Celui-ci, d’évidence, est devenu la casserole du gouvernement, et plus particulièrement de Bruno Le Maire. Après des mois de tergiversation, le gouvernement s’est résolu à abandonner son « chèque alimentaire » pour lui préférer un « panier anti-inflation » trimestriel censé éviter un « mars rouge » sur les étiquettes. Las, ce panier peine à s’installer d’autant plus que depuis longtemps toutes les enseignes de la grande distribution ont rivalisé d’inventivité pour contenir les prix et conserver leur clientèle avec bons d’achat, prix bloqués sur certains de leurs produits, multiplication des points sur les cartes de fidélité.
Mais cela aujourd’hui ne suffit plus et tous les regards se tournent vers les industriels de l’agro-alimentaire accusés de gonfler indûment les prix et qui viennent d’obtenir une hausse des prix de 10 % au sortir des négociations annuelles avec les distributeurs. Certes, ces industriels sont confrontés à la hausse des coûts des matières premières et de l’énergie et il n’est pas illogique que cela se répercute sur les prix de leurs produits, mais certaines hausses sont parfois injustifiables et en tout cas difficilement attribuables à la guerre en Ukraine qui a bon dos. On passera aussi sur la technique de la shrinkflation employée par certaines marques : le prix affiché ne bouge pas mais l’emballage a été subtilement revu pour faire baisser la quantité de produit, ni vu ni connu. Les Français ne sont pas dupes face à ces profiteurs de crise qui entachent tout le secteur.

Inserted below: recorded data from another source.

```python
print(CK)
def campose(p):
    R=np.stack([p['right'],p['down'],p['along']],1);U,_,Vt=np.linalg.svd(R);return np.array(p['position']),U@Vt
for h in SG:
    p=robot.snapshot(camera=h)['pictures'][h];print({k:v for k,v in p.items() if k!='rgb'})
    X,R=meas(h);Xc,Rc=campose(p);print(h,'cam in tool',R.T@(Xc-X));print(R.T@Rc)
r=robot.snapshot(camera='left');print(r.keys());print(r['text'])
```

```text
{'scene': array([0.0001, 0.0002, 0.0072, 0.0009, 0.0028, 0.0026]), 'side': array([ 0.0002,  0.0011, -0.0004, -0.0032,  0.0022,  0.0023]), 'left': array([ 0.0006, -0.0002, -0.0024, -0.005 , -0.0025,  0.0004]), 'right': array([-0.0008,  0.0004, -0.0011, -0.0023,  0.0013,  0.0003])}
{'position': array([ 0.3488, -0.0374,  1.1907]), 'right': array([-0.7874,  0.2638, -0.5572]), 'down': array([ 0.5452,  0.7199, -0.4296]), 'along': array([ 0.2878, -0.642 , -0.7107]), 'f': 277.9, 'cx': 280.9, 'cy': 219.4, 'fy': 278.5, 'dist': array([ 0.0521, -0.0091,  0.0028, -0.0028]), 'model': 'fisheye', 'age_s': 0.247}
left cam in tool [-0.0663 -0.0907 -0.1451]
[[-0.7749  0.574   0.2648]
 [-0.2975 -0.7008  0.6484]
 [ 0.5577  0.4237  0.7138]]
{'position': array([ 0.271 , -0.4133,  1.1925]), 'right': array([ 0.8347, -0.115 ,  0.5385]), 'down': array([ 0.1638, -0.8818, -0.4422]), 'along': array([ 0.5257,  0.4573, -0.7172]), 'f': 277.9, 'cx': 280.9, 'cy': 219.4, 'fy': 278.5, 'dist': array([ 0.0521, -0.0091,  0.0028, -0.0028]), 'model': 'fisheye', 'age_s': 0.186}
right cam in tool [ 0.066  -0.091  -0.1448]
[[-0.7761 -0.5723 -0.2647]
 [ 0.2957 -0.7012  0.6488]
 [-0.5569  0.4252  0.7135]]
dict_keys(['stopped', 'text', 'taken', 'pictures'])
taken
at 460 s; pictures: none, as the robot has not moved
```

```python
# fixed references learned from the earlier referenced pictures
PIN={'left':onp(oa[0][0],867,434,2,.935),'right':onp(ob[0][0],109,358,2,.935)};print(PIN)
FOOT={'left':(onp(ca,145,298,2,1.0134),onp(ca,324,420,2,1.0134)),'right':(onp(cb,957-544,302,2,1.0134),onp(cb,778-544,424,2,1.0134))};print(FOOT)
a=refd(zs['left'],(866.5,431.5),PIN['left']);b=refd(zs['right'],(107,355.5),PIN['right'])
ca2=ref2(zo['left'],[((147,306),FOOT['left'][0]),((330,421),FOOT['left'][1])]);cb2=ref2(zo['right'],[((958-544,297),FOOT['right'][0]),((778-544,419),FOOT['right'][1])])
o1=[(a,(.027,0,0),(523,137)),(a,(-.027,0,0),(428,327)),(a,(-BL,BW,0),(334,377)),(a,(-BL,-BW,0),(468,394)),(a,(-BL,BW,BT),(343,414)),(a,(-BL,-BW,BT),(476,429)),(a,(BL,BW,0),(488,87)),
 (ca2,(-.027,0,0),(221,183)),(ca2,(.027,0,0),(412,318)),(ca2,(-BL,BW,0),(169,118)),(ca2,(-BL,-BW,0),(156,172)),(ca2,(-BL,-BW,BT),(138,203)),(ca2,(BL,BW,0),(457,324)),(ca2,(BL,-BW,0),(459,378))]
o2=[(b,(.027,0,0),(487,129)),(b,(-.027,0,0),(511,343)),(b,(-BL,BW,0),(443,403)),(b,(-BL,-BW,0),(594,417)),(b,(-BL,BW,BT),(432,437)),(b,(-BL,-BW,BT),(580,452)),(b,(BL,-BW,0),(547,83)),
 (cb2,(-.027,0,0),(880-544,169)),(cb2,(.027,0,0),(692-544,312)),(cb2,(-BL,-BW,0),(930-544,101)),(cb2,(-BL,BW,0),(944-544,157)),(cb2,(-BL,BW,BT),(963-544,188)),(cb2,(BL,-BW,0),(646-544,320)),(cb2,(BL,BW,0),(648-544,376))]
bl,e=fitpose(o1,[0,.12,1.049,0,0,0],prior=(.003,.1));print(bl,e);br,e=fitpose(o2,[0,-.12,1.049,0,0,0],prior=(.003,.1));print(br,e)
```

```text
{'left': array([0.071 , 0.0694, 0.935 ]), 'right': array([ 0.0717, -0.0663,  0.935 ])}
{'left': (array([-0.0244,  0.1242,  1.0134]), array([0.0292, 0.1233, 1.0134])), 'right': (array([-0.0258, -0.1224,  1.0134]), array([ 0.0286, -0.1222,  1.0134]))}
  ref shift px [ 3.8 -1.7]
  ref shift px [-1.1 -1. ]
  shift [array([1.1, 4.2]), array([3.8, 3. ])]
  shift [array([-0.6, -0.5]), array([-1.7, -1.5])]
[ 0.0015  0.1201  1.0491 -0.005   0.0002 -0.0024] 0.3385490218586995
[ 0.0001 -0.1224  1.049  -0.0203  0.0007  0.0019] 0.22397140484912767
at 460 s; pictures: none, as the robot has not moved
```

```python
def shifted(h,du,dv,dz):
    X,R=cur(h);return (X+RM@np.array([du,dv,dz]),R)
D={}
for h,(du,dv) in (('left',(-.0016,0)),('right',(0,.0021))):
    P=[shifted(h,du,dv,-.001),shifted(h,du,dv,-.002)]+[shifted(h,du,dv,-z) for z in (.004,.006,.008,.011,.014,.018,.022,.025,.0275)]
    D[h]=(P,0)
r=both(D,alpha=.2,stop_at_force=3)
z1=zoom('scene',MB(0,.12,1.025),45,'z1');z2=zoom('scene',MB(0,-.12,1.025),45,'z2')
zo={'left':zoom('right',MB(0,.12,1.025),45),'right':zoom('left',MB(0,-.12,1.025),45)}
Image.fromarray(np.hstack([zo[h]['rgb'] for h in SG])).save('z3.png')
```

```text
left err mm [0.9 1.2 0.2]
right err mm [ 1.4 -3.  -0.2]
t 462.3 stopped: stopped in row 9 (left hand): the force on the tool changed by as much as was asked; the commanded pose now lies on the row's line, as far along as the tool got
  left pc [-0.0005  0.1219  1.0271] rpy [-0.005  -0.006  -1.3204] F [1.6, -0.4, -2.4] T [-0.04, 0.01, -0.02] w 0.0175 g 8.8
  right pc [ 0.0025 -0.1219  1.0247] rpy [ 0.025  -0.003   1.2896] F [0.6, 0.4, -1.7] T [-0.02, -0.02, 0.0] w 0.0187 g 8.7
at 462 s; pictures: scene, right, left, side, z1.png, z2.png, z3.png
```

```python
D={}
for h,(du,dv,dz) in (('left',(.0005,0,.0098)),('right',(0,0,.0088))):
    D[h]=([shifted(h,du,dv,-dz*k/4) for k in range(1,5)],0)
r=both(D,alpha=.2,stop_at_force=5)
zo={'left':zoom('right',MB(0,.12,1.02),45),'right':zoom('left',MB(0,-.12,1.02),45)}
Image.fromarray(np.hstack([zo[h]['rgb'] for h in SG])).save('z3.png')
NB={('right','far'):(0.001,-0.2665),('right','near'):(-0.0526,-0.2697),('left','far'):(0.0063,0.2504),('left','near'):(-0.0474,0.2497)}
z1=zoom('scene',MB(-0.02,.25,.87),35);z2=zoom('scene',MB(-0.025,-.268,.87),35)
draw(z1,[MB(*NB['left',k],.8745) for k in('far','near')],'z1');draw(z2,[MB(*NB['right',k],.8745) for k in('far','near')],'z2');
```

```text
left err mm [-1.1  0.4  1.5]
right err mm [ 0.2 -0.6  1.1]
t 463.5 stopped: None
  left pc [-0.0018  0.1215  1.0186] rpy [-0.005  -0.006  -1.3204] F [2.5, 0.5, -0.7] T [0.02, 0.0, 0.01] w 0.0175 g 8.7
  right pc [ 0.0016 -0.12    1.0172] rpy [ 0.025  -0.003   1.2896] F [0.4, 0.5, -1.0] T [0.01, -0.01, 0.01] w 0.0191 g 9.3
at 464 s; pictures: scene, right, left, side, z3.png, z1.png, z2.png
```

Pour sortir de cet épineux dossier, Bruno Le Maire veut rouvrir les négociations. À terme, celles-ci pourraient se dérouler toute l’année, pour coller au mieux à la réalité et au final éviter la crise sociale que craignent les associations de consommateurs.
(Editorial publié dans La Dépêche du Midi du samedi 22 avril 2023)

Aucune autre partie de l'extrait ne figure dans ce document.